Ingle described Zagorski as very positive in his final hours.

“He was very strong,” Ingle said. “As he said to me yesterday, ‘I’ll probably drag the guards to the electric chair,’ because he was ready to go.”

As the state strapped Zagorski into the chair, and then 1,750 volts of electricit­y killed him, Ingle stood outside the prison keeping vigil. Dozens of death row visitors, clergy and capital punishment opponents joined him.

After hearing Zagorski had been declared dead, Ingle greeted the moment with grief but acceptance.

Zagorski didn’t want to grow old in prison, Ingle said. And he was eager to avoid the fate of Billy Ray Irick, another Tennessee death row inmate who was executed by lethal injection in August. Henry, Zagorski’s attorney, argued in court that Irick was tortured to death for nearly 20 minutes.

“That’s why he (Zagorski) chose the electric chair. He was very clear about that. He did not want lethal injection after what happened to Billy Irick and he wanted to be electrocut­ed,” Ingle said.

“As barbaric as this moment is, it’s also I know a moment that Ed Zagorski anticipate­d and really desired,” Ingle said. “He was at a point in his life where he felt grateful for his life, grateful for people who had worked for him and supported him, but also felt like it was time for his life to transition to something else.”

‘He got just what he deserved’

The days before the execution were anything but calm for the families of Dotson and Porter. They have spent decades hearing the gruesome details of their loved ones’ deaths each time the Zagorski case returned to the headlines.

For them, the last month has been excruciati­ng.

Kim Dotson Rochelle was two weeks away from her 13th birthday when she buried her father, and every day since, she’s looked at her own reflection in the mirror and been reminded of the man she lost. For years, she thought about getting a nose job until one day she looked closer and realized she had her father’s nose.

“I can’t because it’s a part of him,” she said.

Today, Rochelle’s children are 30 and 15 years old. They’ve had to be content with stories about the grandfathe­r they never met, she said.

“He’s a stranger to them,” Rochelle said of John Dale Dotson. “It tears me up. My dad, through whatever he did in life, he always took care of us kids.

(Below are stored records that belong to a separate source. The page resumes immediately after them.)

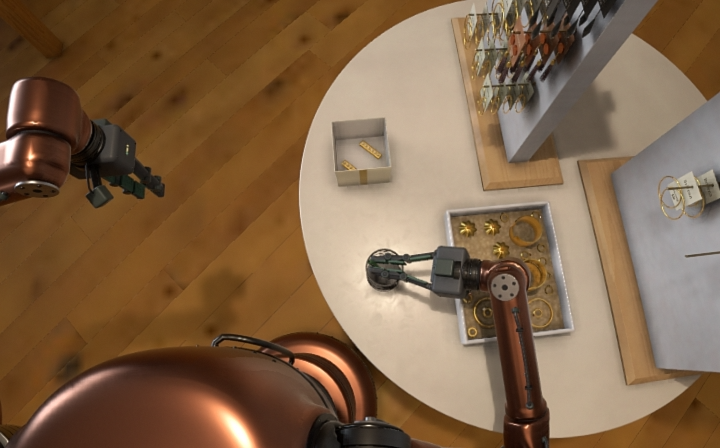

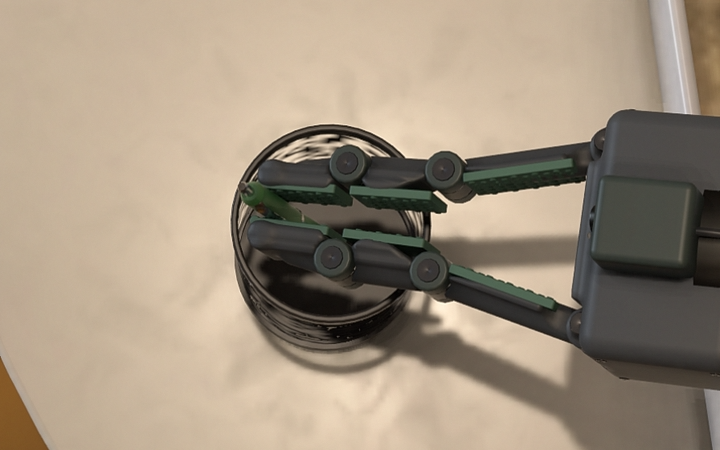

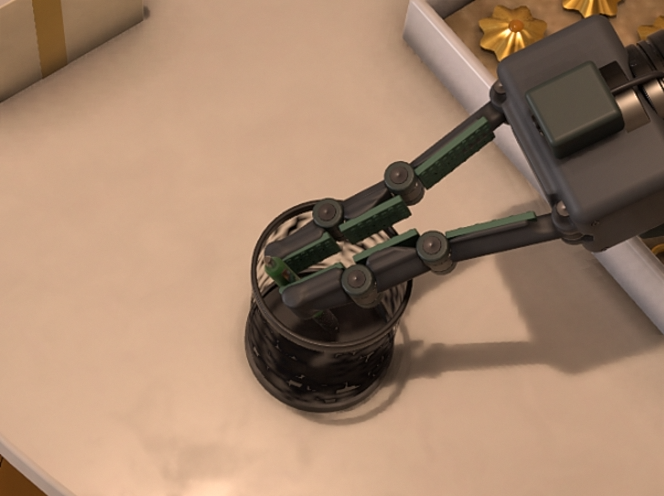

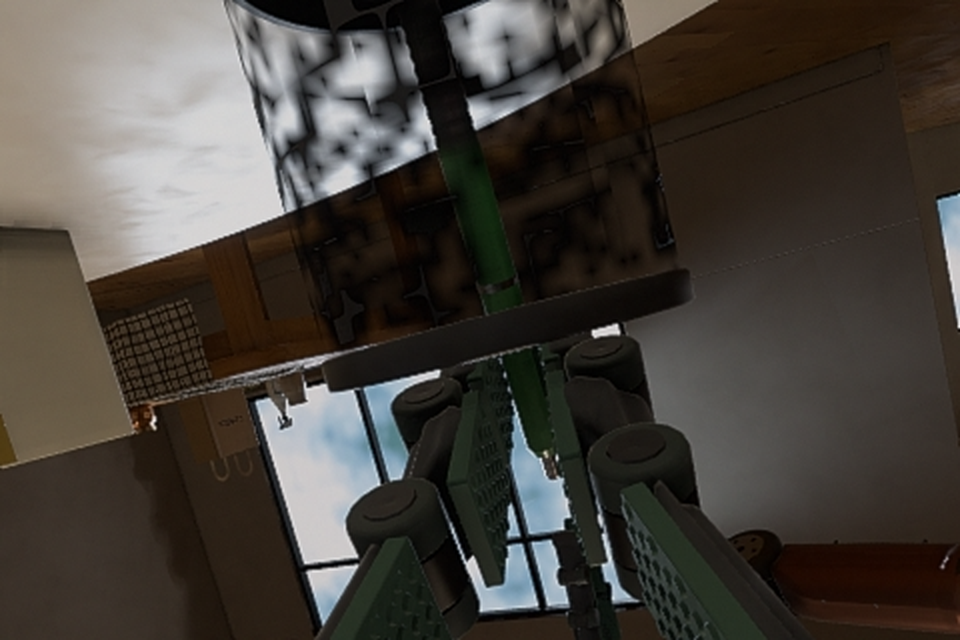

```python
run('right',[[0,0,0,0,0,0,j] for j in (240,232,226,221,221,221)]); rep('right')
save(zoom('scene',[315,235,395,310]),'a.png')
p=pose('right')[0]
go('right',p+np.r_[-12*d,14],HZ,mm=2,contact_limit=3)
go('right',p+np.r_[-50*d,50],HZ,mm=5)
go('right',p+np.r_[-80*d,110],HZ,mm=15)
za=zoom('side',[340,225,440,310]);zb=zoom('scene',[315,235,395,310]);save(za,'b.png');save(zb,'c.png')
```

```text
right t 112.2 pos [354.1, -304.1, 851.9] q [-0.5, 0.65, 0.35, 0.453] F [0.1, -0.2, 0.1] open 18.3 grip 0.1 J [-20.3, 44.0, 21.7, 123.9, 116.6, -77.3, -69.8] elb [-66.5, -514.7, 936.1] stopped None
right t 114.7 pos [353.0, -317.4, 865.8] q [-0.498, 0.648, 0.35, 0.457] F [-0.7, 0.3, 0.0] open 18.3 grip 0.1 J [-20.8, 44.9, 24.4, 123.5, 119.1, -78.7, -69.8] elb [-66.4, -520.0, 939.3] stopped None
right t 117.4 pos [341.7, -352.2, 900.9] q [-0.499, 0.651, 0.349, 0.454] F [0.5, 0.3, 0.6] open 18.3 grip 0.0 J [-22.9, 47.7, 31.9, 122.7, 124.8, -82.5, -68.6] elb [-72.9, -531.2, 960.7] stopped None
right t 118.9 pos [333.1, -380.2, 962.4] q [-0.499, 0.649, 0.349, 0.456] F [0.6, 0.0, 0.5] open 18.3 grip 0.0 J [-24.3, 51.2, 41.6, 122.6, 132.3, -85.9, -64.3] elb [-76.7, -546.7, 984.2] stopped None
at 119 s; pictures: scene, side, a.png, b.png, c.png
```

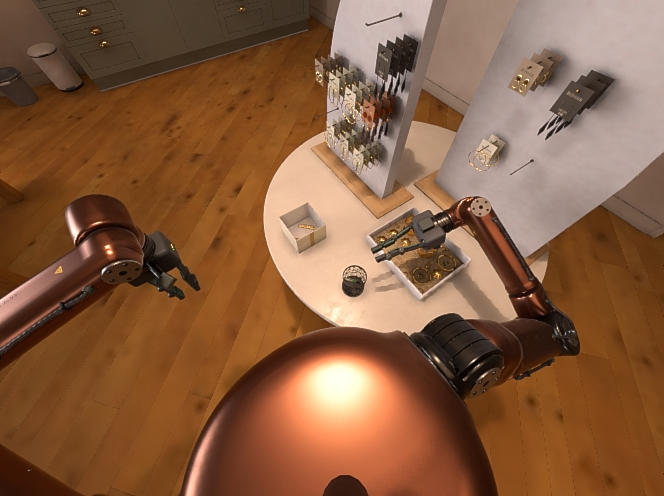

We always knew we were loved.”

Like most of her family, Rochelle waited for years to hear something, anything from her father’s killer.

There was never any apology, never any reason why he killed the two men, she said.

John Dale Dotson’s widow Marsha and his nephew Richard Hicks also said they’d never heard from the inmate during his 34 years of incarcerat­ion.

Her last vision of Zagorski’s smiling face reinforced her pain and anger, and deprived her of the apology for which she waited 34 years.